The integration of frequency-adaptive control and battery state-aware power allocation forms a robust framework for BESS operation. The fuzzy logic controller ensures that the battery energy storage system responds appropriately to different frequency phases, while the power allocation method maintains battery health. This combined approach not only improves grid frequency stability but also extends the lifespan of the battery energy storage system, making it more economically viable. The simulations confirm that the strategy effectively reduces frequency deviations, minimizes power fluctuations, and balances battery usage. Future work could explore real-time implementation with advanced battery management systems and consider larger-scale grids with multiple BESS units.

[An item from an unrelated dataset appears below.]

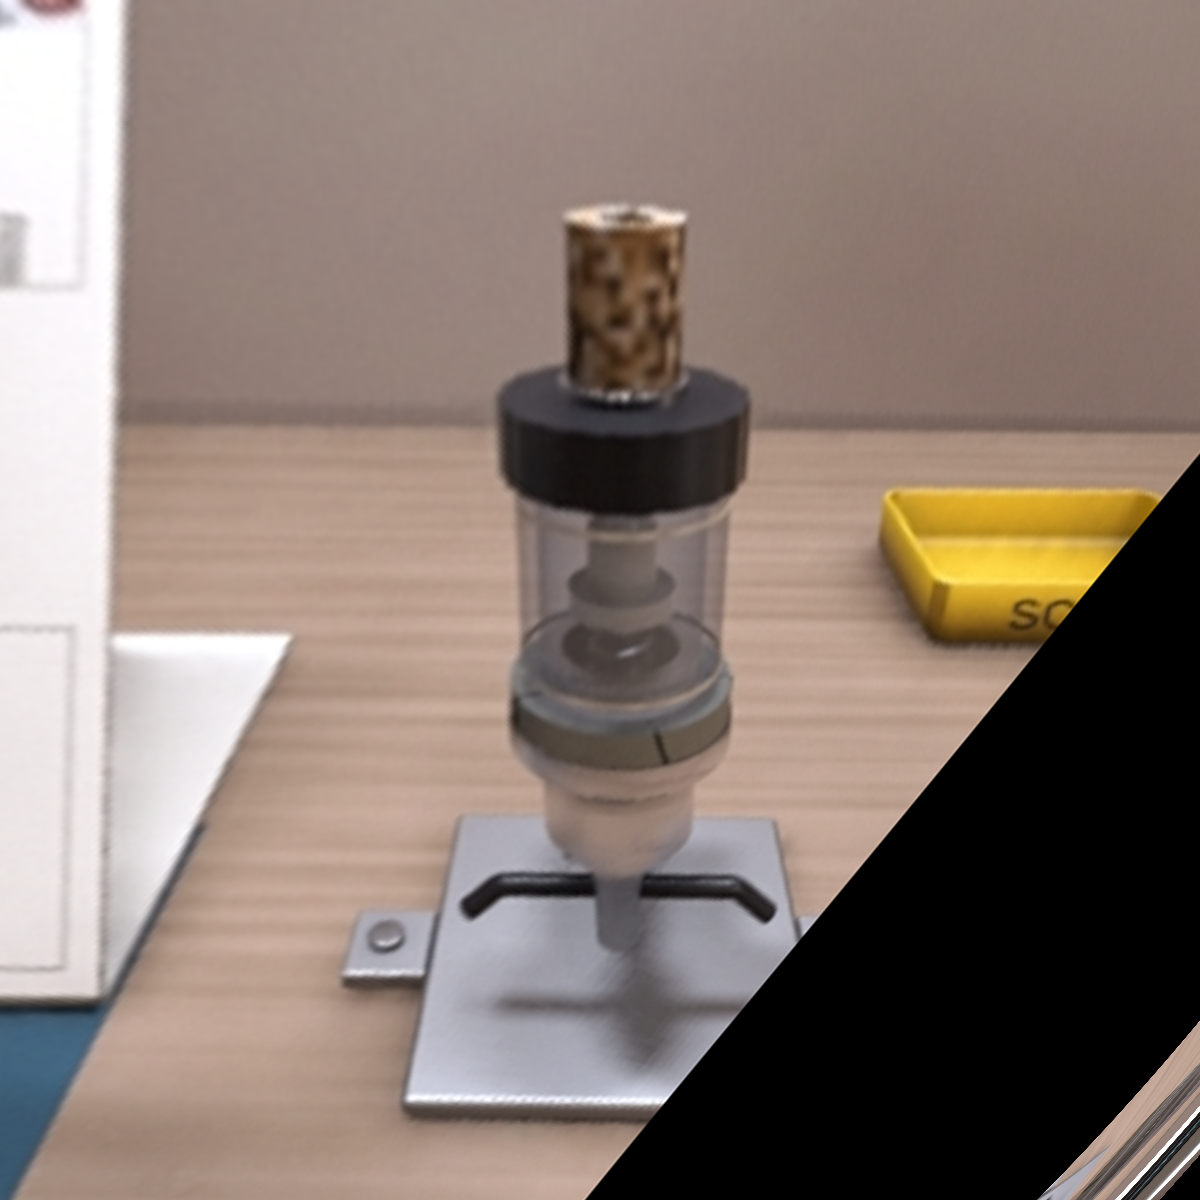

In conclusion, this paper presents an integrated control strategy for battery energy storage system participation in primary frequency regulation. The strategy leverages fuzzy logic to adaptively blend virtual droop and virtual inertia controls based on frequency characteristics, ensuring smooth power output. Additionally, it incorporates a power allocation method that considers both SOH and SOC of battery groups, thereby enhancing battery health consistency. Simulation results under step and continuous load disturbances demonstrate superior frequency response and improved battery state management compared to conventional methods. The battery energy storage system, when deployed with this strategy, can significantly contribute to grid stability in renewable-rich power systems, while optimizing its own operational longevity. This research underscores the importance of holistic control designs that address both external grid demands and internal battery dynamics, paving the way for more sustainable energy storage solutions.